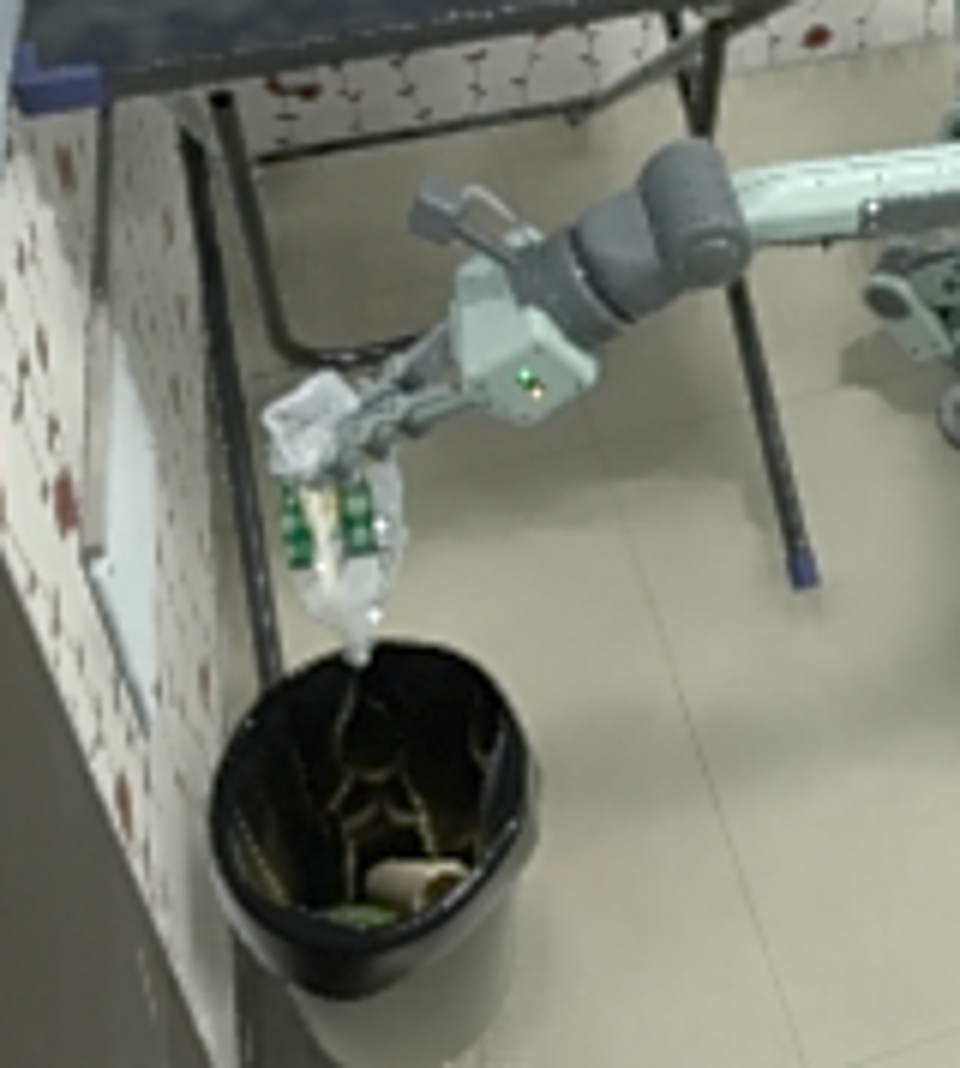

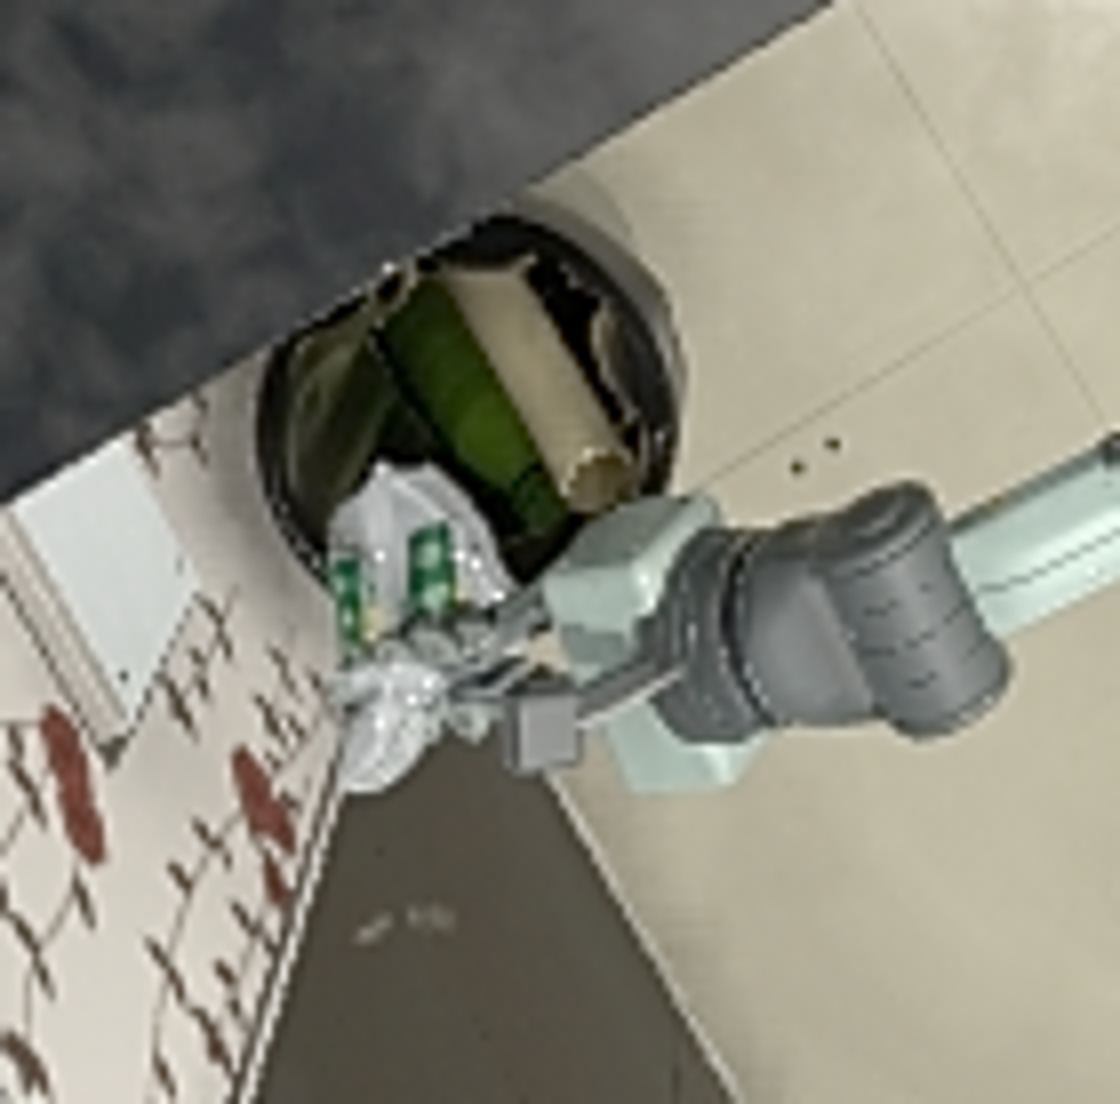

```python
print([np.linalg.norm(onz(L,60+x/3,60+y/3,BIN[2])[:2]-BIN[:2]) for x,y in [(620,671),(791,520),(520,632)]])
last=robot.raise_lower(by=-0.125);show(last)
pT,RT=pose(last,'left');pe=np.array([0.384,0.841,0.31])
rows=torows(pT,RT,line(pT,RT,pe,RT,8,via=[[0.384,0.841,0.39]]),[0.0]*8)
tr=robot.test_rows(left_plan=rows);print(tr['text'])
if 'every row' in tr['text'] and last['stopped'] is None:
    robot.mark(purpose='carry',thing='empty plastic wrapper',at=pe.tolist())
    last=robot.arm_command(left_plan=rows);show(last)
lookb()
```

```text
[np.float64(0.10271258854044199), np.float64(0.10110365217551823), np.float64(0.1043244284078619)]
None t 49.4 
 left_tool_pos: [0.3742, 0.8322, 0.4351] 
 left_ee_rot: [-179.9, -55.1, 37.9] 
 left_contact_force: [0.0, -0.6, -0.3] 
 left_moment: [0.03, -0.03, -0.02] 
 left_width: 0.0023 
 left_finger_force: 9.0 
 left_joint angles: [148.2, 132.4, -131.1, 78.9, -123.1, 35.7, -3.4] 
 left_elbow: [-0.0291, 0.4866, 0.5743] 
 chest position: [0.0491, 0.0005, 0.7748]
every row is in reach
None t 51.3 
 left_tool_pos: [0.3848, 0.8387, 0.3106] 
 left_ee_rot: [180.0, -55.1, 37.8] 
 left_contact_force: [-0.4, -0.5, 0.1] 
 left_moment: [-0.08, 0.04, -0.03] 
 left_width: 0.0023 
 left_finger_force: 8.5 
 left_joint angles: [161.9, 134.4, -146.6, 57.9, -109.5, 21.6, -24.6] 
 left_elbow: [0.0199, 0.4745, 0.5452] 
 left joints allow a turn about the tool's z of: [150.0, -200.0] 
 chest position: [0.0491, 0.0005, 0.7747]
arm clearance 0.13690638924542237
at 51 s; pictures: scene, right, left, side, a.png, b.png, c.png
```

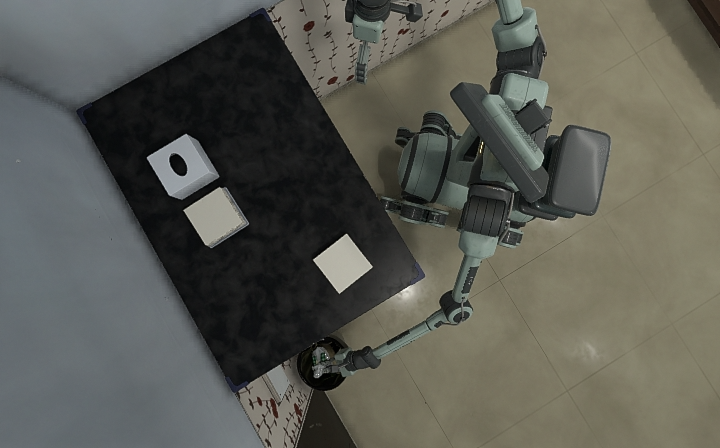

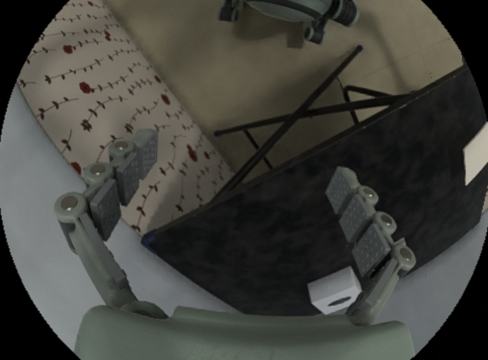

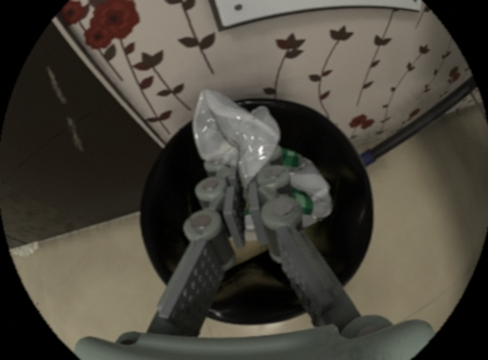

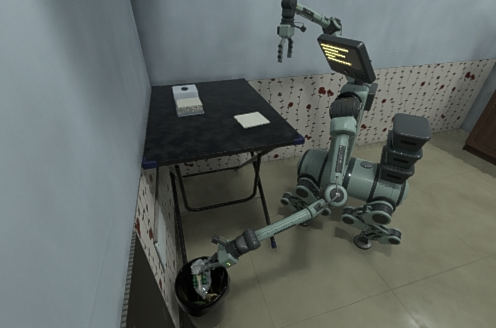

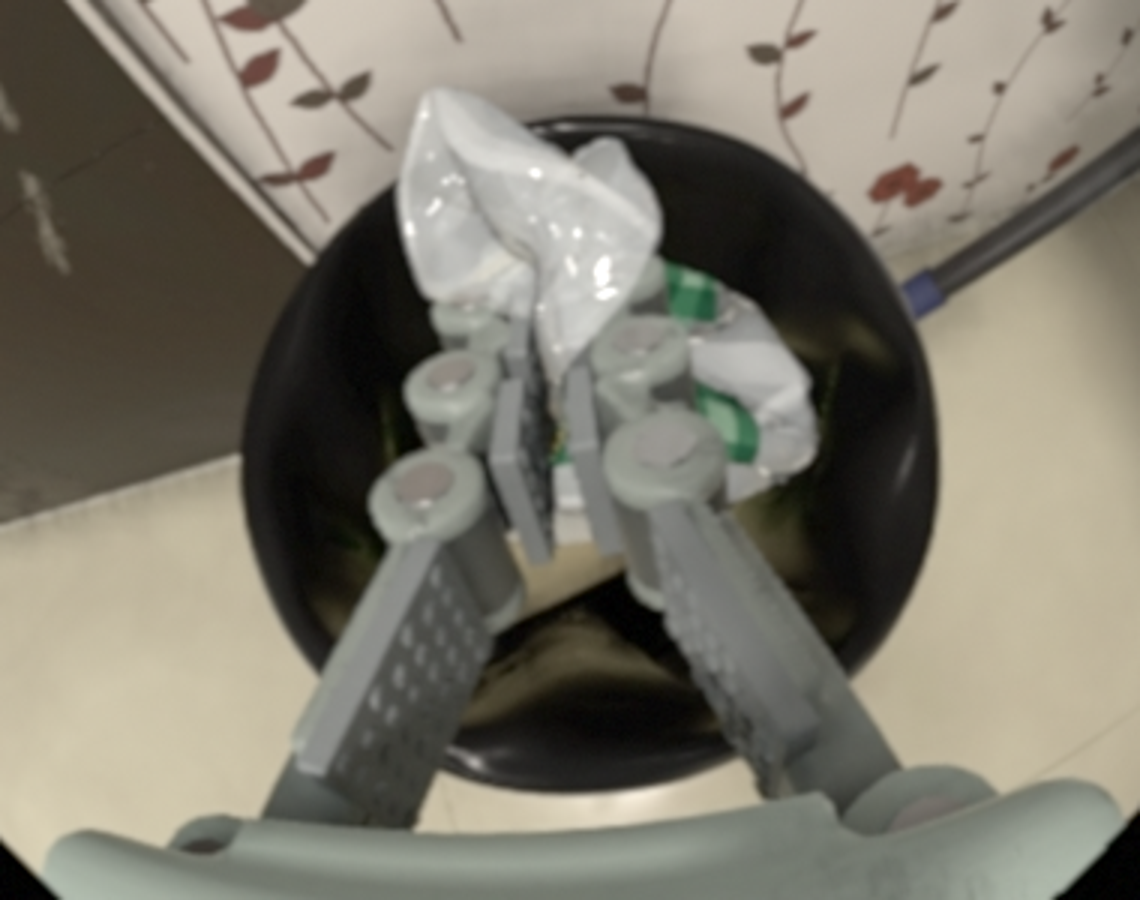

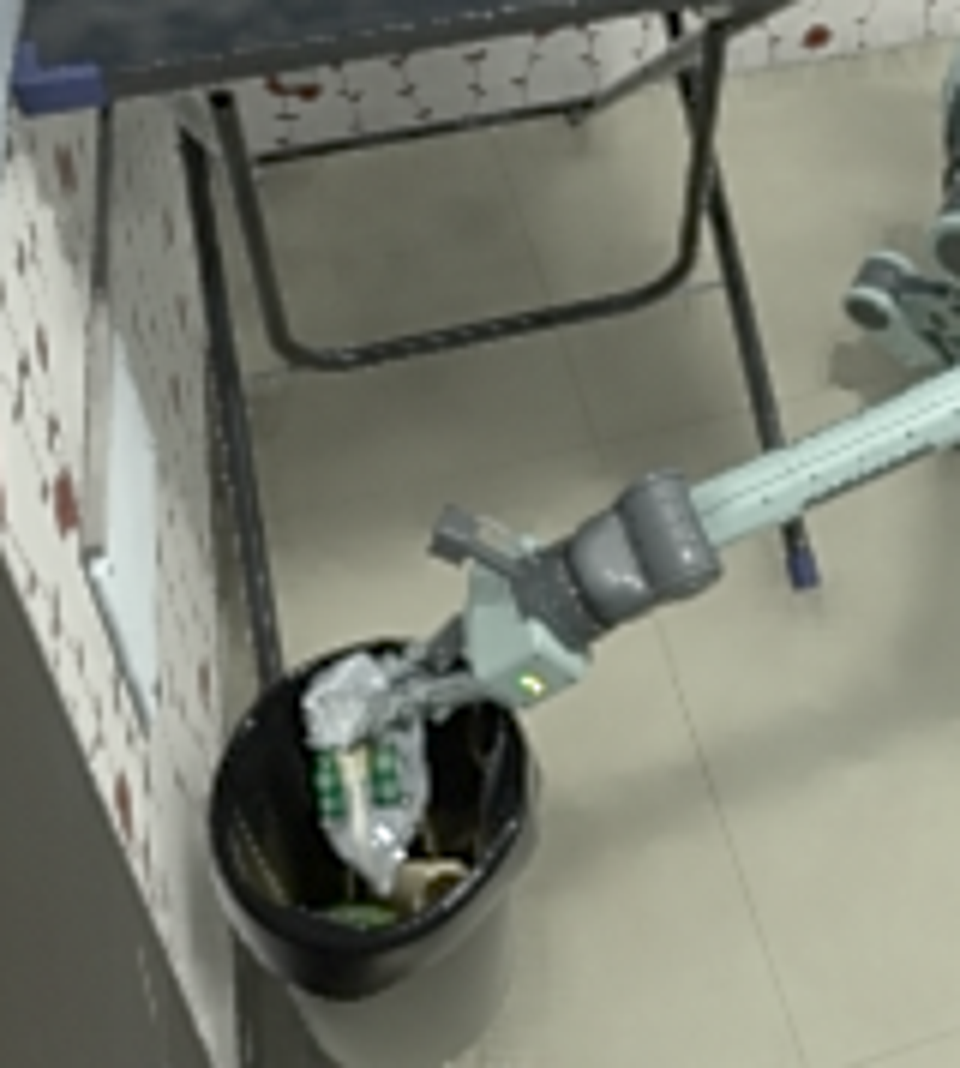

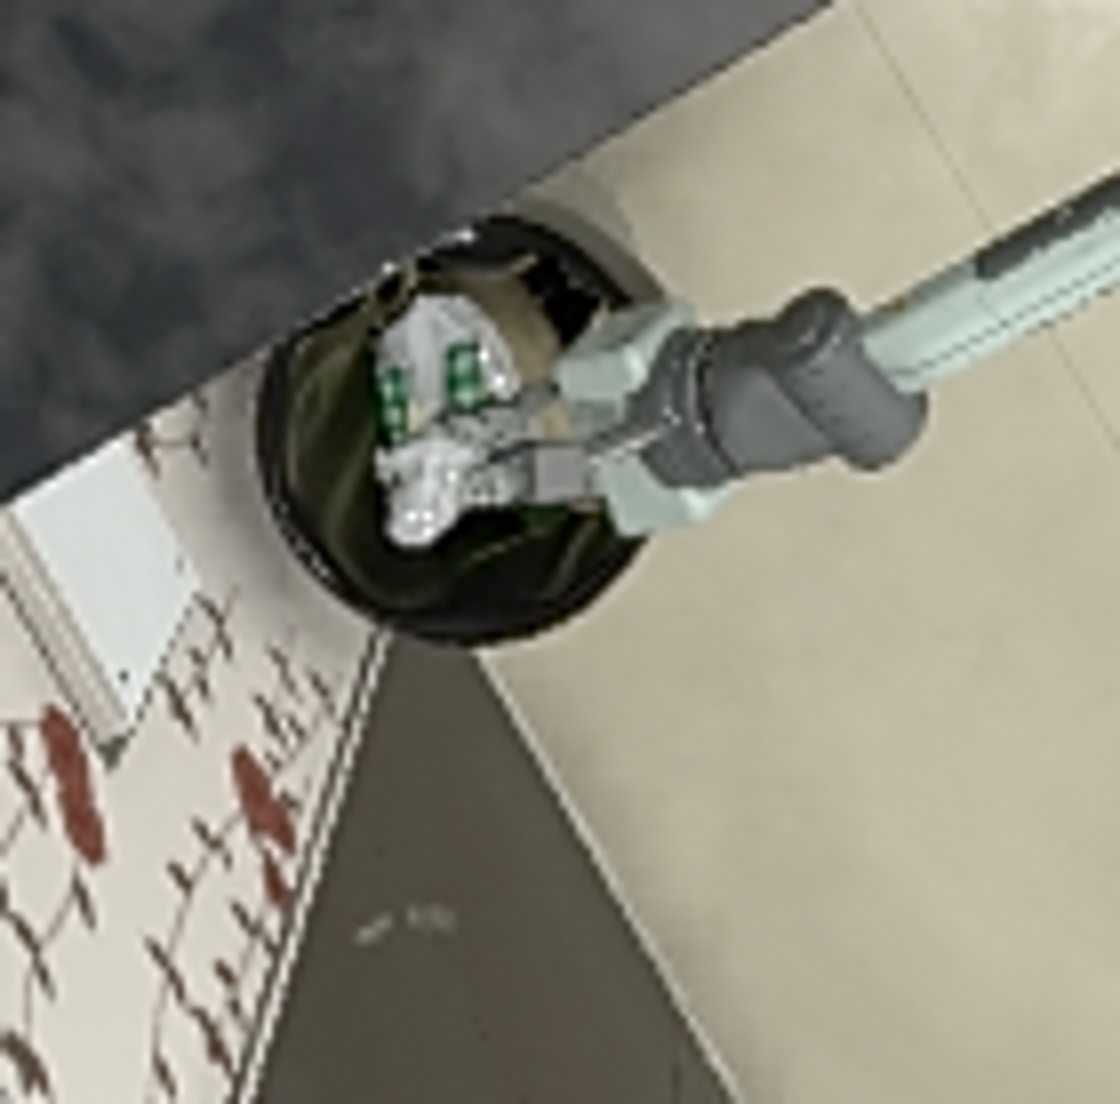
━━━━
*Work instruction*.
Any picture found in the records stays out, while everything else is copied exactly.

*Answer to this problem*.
```python
print([np.linalg.norm(onz(L,60+x/3,60+y/3,BIN[2])[:2]-BIN[:2]) for x,y in [(620,671),(791,520),(520,632)]])
last=robot.raise_lower(by=-0.125);show(last)
pT,RT=pose(last,'left');pe=np.array([0.384,0.841,0.31])
rows=torows(pT,RT,line(pT,RT,pe,RT,8,via=[[0.384,0.841,0.39]]),[0.0]*8)
tr=robot.test_rows(left_plan=rows);print(tr['text'])
if 'every row' in tr['text'] and last['stopped'] is None:
    robot.mark(purpose='carry',thing='empty plastic wrapper',at=pe.tolist())
    last=robot.arm_command(left_plan=rows);show(last)
lookb()
```

```text
[np.float64(0.10271258854044199), np.float64(0.10110365217551823), np.float64(0.1043244284078619)]
None t 49.4 
 left_tool_pos: [0.3742, 0.8322, 0.4351] 
 left_ee_rot: [-179.9, -55.1, 37.9] 
 left_contact_force: [0.0, -0.6, -0.3] 
 left_moment: [0.03, -0.03, -0.02] 
 left_width: 0.0023 
 left_finger_force: 9.0 
 left_joint angles: [148.2, 132.4, -131.1, 78.9, -123.1, 35.7, -3.4] 
 left_elbow: [-0.0291, 0.4866, 0.5743] 
 chest position: [0.0491, 0.0005, 0.7748]
every row is in reach
None t 51.3 
 left_tool_pos: [0.3848, 0.8387, 0.3106] 
 left_ee_rot: [180.0, -55.1, 37.8] 
 left_contact_force: [-0.4, -0.5, 0.1] 
 left_moment: [-0.08, 0.04, -0.03] 
 left_width: 0.0023 
 left_finger_force: 8.5 
 left_joint angles: [161.9, 134.4, -146.6, 57.9, -109.5, 21.6, -24.6] 
 left_elbow: [0.0199, 0.4745, 0.5452] 
 left joints allow a turn about the tool's z of: [150.0, -200.0] 
 chest position: [0.0491, 0.0005, 0.7747]
arm clearance 0.13690638924542237
at 51 s; pictures: scene, right, left, side, a.png, b.png, c.png
```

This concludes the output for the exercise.